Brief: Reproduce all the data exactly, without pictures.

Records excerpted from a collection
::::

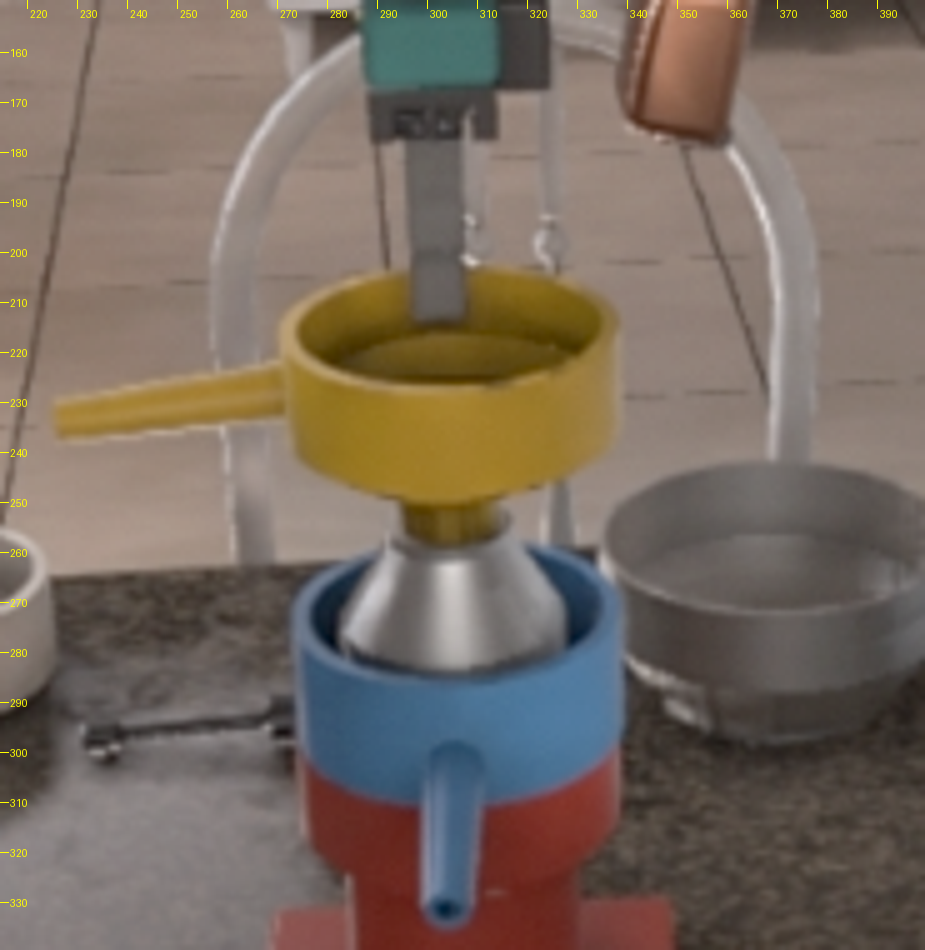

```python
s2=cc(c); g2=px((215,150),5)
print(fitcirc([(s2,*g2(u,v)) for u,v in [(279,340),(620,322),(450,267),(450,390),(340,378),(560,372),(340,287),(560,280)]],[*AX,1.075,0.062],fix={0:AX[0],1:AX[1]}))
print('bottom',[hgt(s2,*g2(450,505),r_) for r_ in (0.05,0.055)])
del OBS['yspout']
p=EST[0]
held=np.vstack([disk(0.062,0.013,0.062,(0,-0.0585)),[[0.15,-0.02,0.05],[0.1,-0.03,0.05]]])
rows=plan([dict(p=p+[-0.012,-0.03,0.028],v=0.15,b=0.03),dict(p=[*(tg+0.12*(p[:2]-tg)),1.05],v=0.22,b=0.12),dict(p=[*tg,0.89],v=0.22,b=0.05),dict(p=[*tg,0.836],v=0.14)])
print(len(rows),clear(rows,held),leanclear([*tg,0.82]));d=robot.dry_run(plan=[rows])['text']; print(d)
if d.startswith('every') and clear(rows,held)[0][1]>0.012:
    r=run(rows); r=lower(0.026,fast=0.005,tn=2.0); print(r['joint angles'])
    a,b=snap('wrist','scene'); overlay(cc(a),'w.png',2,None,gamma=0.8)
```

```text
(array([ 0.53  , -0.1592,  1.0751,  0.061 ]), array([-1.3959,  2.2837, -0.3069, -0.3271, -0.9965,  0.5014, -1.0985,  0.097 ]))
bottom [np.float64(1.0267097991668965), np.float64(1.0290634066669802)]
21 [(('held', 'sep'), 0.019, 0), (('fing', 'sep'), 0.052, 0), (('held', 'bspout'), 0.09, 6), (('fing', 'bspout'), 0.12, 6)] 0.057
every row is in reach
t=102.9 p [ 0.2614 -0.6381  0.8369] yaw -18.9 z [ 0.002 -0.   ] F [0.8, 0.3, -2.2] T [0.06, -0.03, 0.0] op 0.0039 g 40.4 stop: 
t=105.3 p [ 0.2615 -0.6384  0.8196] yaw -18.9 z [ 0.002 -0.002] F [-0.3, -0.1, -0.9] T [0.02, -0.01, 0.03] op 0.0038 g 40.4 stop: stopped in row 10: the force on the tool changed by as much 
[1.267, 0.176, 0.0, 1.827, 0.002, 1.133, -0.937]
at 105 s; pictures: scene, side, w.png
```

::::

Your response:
```python
s2=cc(c); g2=px((215,150),5)
print(fitcirc([(s2,*g2(u,v)) for u,v in [(279,340),(620,322),(450,267),(450,390),(340,378),(560,372),(340,287),(560,280)]],[*AX,1.075,0.062],fix={0:AX[0],1:AX[1]}))
print('bottom',[hgt(s2,*g2(450,505),r_) for r_ in (0.05,0.055)])
del OBS['yspout']
p=EST[0]
held=np.vstack([disk(0.062,0.013,0.062,(0,-0.0585)),[[0.15,-0.02,0.05],[0.1,-0.03,0.05]]])
rows=plan([dict(p=p+[-0.012,-0.03,0.028],v=0.15,b=0.03),dict(p=[*(tg+0.12*(p[:2]-tg)),1.05],v=0.22,b=0.12),dict(p=[*tg,0.89],v=0.22,b=0.05),dict(p=[*tg,0.836],v=0.14)])
print(len(rows),clear(rows,held),leanclear([*tg,0.82]));d=robot.dry_run(plan=[rows])['text']; print(d)
if d.startswith('every') and clear(rows,held)[0][1]>0.012:
    r=run(rows); r=lower(0.026,fast=0.005,tn=2.0); print(r['joint angles'])
    a,b=snap('wrist','scene'); overlay(cc(a),'w.png',2,None,gamma=0.8)
```

```text
(array([ 0.53  , -0.1592,  1.0751,  0.061 ]), array([-1.3959,  2.2837, -0.3069, -0.3271, -0.9965,  0.5014, -1.0985,  0.097 ]))
bottom [np.float64(1.0267097991668965), np.float64(1.0290634066669802)]
21 [(('held', 'sep'), 0.019, 0), (('fing', 'sep'), 0.052, 0), (('held', 'bspout'), 0.09, 6), (('fing', 'bspout'), 0.12, 6)] 0.057
every row is in reach
t=102.9 p [ 0.2614 -0.6381  0.8369] yaw -18.9 z [ 0.002 -0.   ] F [0.8, 0.3, -2.2] T [0.06, -0.03, 0.0] op 0.0039 g 40.4 stop: 
t=105.3 p [ 0.2615 -0.6384  0.8196] yaw -18.9 z [ 0.002 -0.002] F [-0.3, -0.1, -0.9] T [0.02, -0.01, 0.03] op 0.0038 g 40.4 stop: stopped in row 10: the force on the tool changed by as much 
[1.267, 0.176, 0.0, 1.827, 0.002, 1.133, -0.937]
at 105 s; pictures: scene, side, w.png
```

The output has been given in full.